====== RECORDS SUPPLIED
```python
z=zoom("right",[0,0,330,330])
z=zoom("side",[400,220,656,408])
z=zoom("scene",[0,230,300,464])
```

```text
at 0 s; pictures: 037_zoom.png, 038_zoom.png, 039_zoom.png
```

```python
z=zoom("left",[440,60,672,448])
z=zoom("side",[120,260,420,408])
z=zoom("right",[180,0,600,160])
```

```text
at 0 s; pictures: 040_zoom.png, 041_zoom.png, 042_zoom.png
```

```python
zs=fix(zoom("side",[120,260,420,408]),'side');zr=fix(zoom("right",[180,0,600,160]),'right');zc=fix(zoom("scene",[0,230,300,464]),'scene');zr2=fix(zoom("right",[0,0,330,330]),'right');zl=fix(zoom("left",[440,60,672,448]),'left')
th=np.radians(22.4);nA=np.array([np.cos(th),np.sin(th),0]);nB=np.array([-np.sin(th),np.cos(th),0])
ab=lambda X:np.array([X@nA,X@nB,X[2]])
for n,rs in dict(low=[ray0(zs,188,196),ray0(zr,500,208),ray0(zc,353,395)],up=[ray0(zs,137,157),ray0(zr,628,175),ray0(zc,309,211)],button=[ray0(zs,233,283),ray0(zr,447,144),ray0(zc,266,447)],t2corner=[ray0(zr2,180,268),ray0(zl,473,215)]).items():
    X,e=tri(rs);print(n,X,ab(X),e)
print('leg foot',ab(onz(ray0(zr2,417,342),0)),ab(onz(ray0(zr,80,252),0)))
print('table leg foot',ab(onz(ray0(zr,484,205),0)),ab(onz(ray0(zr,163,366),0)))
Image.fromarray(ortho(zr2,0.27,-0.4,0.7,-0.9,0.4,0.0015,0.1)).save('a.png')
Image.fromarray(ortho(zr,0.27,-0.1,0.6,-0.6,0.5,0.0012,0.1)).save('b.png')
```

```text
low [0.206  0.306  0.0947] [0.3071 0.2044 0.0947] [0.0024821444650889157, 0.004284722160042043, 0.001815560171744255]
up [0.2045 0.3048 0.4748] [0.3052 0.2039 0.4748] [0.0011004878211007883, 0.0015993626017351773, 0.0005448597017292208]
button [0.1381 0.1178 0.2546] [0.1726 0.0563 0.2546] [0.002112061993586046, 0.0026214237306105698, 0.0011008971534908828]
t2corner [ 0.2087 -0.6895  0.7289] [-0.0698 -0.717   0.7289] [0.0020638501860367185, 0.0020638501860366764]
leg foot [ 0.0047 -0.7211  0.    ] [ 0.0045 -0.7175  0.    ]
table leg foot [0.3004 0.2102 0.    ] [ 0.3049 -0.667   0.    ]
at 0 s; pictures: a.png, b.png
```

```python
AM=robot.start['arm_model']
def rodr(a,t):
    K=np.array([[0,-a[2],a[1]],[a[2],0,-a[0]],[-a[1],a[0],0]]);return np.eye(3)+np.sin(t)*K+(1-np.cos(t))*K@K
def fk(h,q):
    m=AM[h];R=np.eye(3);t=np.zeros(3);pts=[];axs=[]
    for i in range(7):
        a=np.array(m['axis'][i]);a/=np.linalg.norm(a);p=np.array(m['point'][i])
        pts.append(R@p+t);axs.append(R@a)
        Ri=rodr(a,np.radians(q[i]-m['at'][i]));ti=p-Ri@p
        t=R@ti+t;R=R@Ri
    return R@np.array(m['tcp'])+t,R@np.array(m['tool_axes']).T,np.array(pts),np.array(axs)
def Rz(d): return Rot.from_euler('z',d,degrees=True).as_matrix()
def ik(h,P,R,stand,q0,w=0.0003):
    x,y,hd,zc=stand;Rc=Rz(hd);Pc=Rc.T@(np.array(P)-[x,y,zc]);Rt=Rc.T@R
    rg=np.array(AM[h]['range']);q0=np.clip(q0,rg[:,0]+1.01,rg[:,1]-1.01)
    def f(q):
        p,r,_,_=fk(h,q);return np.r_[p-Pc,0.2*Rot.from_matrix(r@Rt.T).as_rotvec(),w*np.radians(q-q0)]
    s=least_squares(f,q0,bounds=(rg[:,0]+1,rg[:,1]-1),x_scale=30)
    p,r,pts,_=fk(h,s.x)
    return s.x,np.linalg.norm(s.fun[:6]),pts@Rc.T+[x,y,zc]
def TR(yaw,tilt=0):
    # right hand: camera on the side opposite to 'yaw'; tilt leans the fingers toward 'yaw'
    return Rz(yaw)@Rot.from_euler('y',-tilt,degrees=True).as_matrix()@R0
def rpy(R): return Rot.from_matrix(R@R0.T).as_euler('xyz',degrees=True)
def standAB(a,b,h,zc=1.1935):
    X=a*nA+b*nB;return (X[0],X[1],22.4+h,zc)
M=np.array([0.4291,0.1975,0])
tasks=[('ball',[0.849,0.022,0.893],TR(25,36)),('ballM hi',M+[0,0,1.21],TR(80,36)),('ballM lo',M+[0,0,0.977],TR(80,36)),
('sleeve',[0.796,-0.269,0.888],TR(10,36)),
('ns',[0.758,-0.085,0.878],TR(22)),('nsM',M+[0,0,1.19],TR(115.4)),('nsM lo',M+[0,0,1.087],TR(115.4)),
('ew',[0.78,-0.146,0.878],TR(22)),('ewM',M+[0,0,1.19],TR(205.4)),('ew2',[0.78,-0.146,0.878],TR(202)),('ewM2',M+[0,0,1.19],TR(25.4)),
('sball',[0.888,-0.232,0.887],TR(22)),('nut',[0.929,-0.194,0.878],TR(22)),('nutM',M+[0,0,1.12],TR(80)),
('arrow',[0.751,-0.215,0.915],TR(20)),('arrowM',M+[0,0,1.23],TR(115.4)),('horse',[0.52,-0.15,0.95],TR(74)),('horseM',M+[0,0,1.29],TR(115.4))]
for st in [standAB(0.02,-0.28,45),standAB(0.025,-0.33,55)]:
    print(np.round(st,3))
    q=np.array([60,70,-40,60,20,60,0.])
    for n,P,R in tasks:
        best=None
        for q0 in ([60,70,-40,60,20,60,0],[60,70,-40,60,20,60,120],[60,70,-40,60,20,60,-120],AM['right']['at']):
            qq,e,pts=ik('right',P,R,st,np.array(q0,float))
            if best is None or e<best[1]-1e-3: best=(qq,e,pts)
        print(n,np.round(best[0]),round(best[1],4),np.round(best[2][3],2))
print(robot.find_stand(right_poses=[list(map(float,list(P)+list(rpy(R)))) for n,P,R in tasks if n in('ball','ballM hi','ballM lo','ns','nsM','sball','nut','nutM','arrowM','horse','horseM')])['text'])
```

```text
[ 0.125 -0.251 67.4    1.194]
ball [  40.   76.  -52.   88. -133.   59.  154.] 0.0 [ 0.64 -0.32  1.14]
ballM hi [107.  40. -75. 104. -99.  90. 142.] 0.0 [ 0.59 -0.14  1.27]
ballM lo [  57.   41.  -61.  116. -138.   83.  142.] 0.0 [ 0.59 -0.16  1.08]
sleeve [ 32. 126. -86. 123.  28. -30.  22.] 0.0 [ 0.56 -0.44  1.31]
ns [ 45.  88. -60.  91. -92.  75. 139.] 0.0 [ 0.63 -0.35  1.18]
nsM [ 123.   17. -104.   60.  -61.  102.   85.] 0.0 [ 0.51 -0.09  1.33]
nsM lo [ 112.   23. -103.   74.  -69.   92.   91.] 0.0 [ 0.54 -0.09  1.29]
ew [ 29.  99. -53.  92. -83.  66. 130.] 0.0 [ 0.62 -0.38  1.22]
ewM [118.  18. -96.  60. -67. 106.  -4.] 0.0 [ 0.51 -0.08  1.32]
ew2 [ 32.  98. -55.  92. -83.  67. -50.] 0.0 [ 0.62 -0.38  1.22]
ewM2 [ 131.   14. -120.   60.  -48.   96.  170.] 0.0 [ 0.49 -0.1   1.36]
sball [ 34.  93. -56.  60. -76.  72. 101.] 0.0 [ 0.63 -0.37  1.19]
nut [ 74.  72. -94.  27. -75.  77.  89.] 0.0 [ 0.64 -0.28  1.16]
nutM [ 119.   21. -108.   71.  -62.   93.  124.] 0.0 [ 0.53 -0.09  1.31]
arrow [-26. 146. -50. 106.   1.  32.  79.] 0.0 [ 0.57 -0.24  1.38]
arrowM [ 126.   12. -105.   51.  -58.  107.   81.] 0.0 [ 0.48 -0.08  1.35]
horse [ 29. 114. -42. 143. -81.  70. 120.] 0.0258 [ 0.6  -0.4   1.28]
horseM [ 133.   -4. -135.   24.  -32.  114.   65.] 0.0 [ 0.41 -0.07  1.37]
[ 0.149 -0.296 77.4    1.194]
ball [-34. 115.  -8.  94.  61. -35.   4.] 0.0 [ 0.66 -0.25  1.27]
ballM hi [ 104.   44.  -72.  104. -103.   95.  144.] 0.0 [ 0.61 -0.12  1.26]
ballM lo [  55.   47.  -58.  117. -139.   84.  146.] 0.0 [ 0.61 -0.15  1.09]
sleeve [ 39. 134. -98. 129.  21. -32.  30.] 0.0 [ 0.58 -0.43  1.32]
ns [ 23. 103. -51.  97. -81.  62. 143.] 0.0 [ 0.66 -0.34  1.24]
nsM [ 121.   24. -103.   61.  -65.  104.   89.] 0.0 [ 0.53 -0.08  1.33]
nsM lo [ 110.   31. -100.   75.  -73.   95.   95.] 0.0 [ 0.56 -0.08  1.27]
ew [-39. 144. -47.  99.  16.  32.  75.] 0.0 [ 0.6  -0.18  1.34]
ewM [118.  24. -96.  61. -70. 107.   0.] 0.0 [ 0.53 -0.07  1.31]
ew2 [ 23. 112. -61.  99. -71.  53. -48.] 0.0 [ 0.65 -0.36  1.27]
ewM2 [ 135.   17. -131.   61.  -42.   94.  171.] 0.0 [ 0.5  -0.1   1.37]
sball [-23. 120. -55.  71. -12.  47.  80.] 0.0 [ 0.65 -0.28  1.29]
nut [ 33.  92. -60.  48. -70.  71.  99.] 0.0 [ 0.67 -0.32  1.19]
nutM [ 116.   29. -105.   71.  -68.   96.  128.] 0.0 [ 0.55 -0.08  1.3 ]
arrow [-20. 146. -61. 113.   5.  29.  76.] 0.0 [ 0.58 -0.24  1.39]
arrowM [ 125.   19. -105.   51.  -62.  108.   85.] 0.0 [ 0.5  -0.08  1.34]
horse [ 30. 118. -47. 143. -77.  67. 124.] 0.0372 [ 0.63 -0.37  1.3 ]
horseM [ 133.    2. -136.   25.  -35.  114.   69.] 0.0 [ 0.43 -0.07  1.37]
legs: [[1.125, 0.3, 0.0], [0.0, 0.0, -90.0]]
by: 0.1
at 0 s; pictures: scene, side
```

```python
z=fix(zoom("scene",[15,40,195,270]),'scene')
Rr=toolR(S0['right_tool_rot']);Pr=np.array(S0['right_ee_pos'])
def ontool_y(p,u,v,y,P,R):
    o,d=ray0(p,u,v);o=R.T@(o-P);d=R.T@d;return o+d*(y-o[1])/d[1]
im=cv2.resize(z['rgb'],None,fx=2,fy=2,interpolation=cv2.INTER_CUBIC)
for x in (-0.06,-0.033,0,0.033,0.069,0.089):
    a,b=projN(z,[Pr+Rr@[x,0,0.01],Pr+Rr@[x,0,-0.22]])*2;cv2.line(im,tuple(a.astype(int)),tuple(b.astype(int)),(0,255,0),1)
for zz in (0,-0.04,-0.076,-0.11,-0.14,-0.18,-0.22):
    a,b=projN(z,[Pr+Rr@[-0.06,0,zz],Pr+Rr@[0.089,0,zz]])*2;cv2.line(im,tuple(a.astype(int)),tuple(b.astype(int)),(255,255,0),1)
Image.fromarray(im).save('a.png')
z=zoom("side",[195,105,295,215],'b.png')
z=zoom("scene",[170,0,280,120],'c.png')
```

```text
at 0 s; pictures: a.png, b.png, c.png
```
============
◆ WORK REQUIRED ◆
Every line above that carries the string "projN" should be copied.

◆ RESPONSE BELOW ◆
    a,b=projN(z,[Pr+Rr@[x,0,0.01],Pr+Rr@[x,0,-0.22]])*2;cv2.line(im,tuple(a.astype(int)),tuple(b.astype(int)),(0,255,0),1)
    a,b=projN(z,[Pr+Rr@[-0.06,0,zz],Pr+Rr@[0.089,0,zz]])*2;cv2.line(im,tuple(a.astype(int)),tuple(b.astype(int)),(255,255,0),1)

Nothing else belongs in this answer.